On Feb 23, 2019, at 3:01 AM, Grant Taylor via cctalk
<cctalk at classiccmp.org> wrote:
On 2/22/19 6:15 PM, Paul Koning via cctalk wrote:
SNAP as a way of encoding bridged Ethernet II
frames applies only to non-Ethernet LANs, all of which have larger MTU.
Nope. I'm quite sure that NetBIOS used SNAP on Ethernet.
I'm betting that 3174's Ethernet interfaces also used DLC / LLC2 via SNAP.
IPX could run over SNAP on Ethernet if you wanted to.
Yes, but that's not what I was trying to say, apparently not very clearly.
There is a translation of Ethernet 2 frames into SNAP (by using an OUI of 00-00-00 or
00-00-F8 followed by the Ethentype). Those particular SNAP values are meant to be used
only on LANs different from Ethernet, and bridges connecting those to Ethernet would look
for those SNAP values and convert to the corresponding Ethernet 2 format.
SNAP covers
more than encoding bridged Ethernet II. It was intended as a way to carry protocols in
802 format for which you couldn't get a SSAP/DSAP code point (such as private
protocols). DEC did this in various places, it's perfectly straightforward.
*nod*
Perhaps some implementations make it hard to
support both simultaneously, but there is no technical reason to make such a mistake.
I feel like putting TCP/IP in SNAP on Ethernet is a mistake in that most OSs will not
know how to work with TCP in a SNAP frame as they will be expecting Ethernet II frames.
I don't know that there's a technical reason per say. I do think that there is a
market reason.
A specific case of the general point above: on Ethernet you'd use 08-00 and 08-06; on
non-Ethernet you'd apply RFC 1042 which gives the SNAP equivalents using the 00-00-00
prefix.
The pretense
that broadcast is different from multicast is just a confusion. The description says that
it is used for traffic that every station wants to get.
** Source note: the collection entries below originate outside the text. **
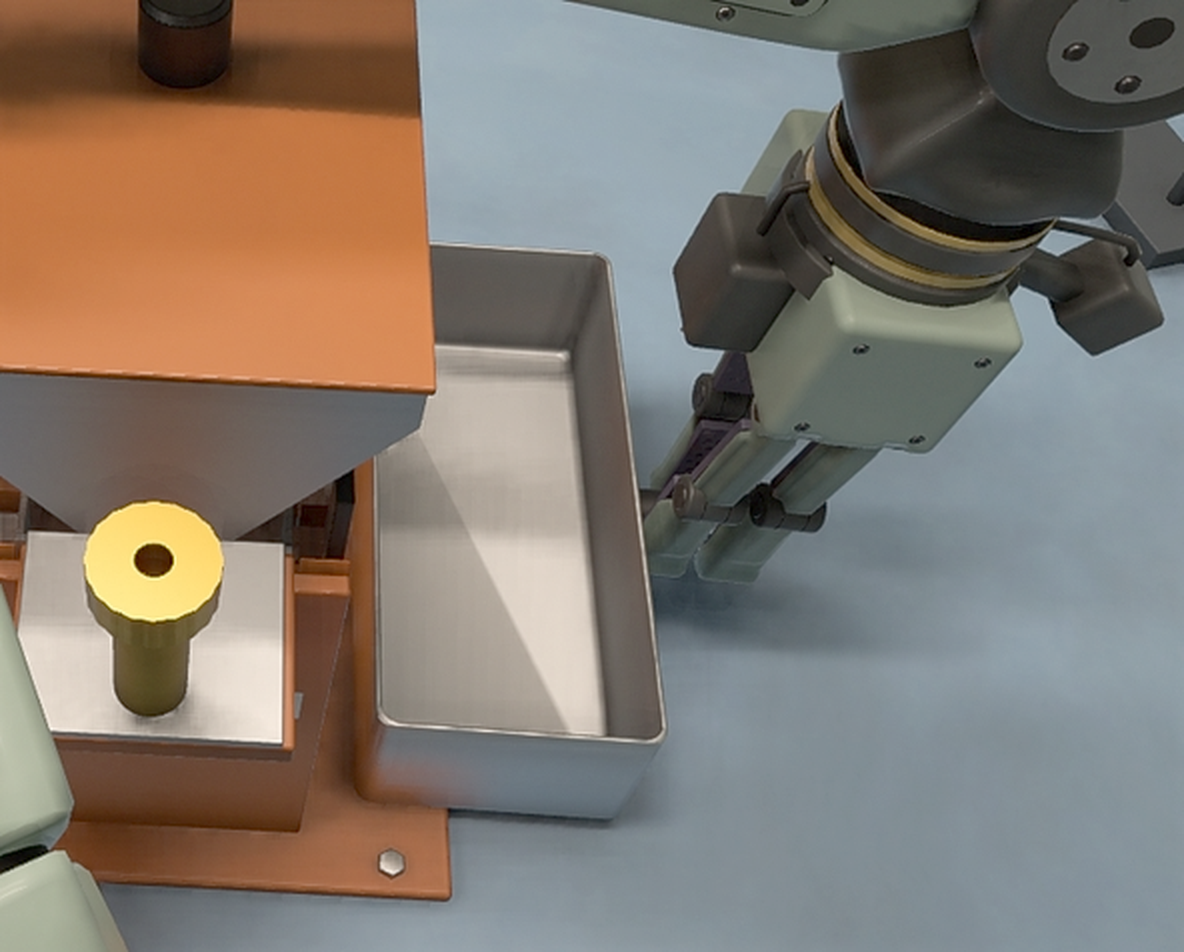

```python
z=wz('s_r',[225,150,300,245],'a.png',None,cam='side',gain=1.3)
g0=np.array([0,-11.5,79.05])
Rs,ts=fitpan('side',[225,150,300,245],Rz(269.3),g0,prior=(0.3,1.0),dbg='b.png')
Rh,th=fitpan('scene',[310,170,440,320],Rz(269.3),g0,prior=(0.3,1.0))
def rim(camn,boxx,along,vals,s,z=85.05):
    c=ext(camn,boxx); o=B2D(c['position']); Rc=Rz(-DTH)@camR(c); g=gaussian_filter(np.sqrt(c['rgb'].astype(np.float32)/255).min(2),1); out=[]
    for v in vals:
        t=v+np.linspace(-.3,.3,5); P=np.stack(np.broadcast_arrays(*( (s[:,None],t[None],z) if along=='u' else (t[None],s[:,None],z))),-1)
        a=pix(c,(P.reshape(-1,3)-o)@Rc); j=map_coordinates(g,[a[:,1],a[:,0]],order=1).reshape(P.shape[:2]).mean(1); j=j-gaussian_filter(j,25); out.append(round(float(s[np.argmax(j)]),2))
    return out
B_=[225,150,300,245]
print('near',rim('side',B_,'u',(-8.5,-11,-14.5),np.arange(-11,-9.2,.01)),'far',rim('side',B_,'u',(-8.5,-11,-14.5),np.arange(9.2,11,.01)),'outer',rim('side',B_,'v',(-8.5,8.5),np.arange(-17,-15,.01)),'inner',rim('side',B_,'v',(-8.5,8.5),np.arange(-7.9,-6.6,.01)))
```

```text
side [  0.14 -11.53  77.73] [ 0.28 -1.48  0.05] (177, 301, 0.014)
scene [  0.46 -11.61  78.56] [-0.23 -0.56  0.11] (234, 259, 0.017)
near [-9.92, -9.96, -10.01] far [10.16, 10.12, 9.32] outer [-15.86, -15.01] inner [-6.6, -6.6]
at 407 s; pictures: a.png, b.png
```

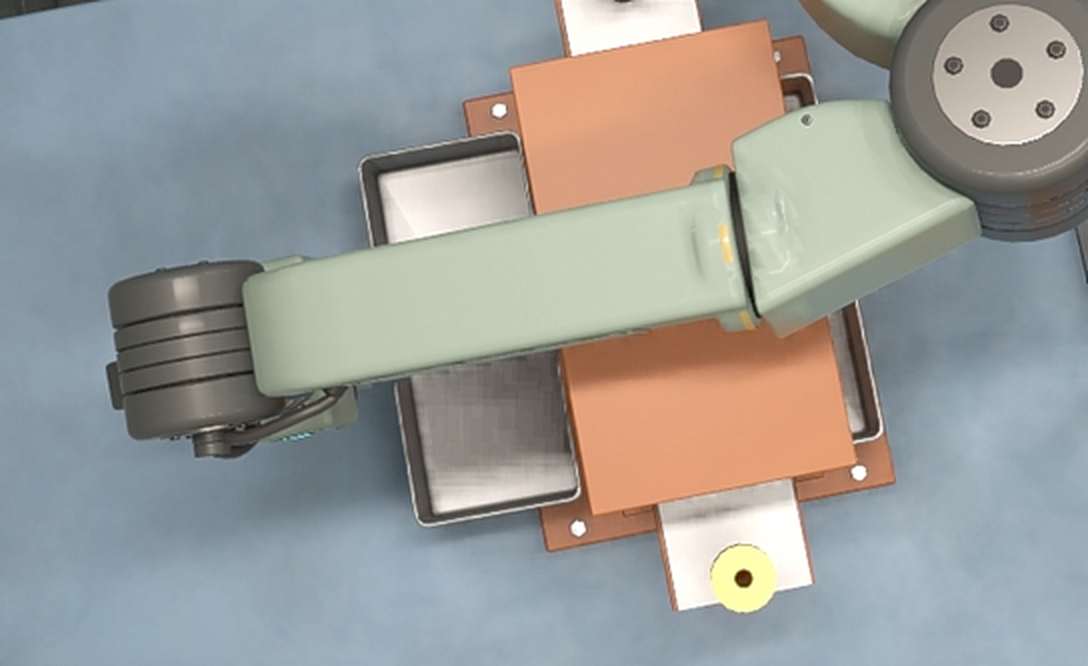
If you take that literally, no
protocol should use broadcast, because there isn't any protocol that every station on
every LAN wants to see. For example, ARP should have used multicast for the same reason
DECnet does: it is traffic that is interesting to stations which speak that protocol, and
only to those stations.
Flip things on their head. I think it's that the sender wants every receiving
station to see.
Yes, but no sender and no protocol has a valid expectation that this is the right thing.
I think
that's right. For 802.5, that is.
ACK
In FDDI the frames are "stripped" by
the sending station, which allows things like network monitors in promiscuous mode to work
just like on Ethernet
Intriguing.
The claim of collapse under load -- meaning
throughput goes down beyond a certain load level -- is valid for ALOHA and similar
networks, but not on Ethernet because it uses carrier sense and collision detect. Under
overload it runs at close to full utilization.
Okay. So you weren't saying that Token Ring had problems as much as you were saying
that Ethernet can work at close to capacity.
I remember seeing references to Ethernet would start to have problems with increasing
backouts as the number of stations wanting to transmit at the same time would grow.
Though that may be that the average throughput of a given station may go down while the
network segment itself is closer to saturation.
That's necessarily true for any sharing system. If you're not sharing you can get
up to 100%, give or take how well the scheduling works. Two equal clients each get 50%,
and so on. The merit of a sharing system is in how well it approaches 100% total
throughput, and how well it delivers the desired split of service among the competing
clients. Ethernet and 802.5 and FDDI all do it differently, and all do it pretty well.
IBM once put out a marketing document full of FUD about Ethernet, and DEC, Intel, and 3Com
(I think) put out a joint rebuttal going point by point (I participated in that effort).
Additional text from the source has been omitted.